Common use of Delivery of the Common Shares Clause in Contracts

Delivery of the Common Shares. The Company shall deliver, or cause to be delivered, to the Underwriter certificates for the Firm Common Shares at the First Closing Date, against the irrevocable release of a wire transfer of immediately available funds for the amount of the purchase price therefor. The Company shall also deliver, or cause to be delivered, to the Underwriter certificates for the Optional Common Shares the Underwriter has agreed to purchase at the First Closing Date or the Second Closing Date, as the case may be, against the irrevocable release of a wire transfer of immediately available funds for the amount of the purchase price therefor.
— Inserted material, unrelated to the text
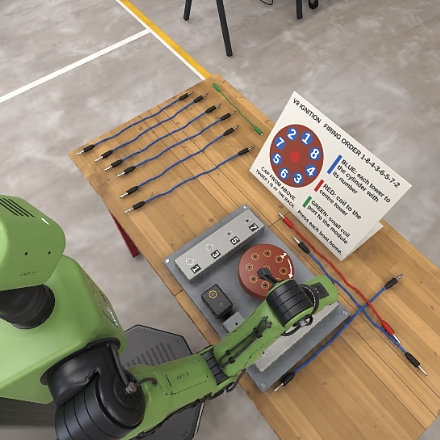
The certificates for the Common Shares shall be in definitive form and registered in such names and denominations as the Underwriter shall have requested at least two full business days prior to the First Closing Date (or the Second Closing Date, as the case may be) and shall be made available for inspection on the business day preceding the First Closing Date (or the Second Closing Date, as the case may be) at a location in Minneapolis, Minnesota as the Underwriter may designate. Time shall be of the essence, and delivery at the time and place specified in this Agreement is a further condition to the obligations of the Underwriter.

Appears in 4 contracts

Samples: Underwriting Agreement (Wireless Ronin Technologies Inc), Underwriting Agreement (Wireless Ronin Technologies Inc), Underwriting Agreement (Global Traffic Network, Inc.)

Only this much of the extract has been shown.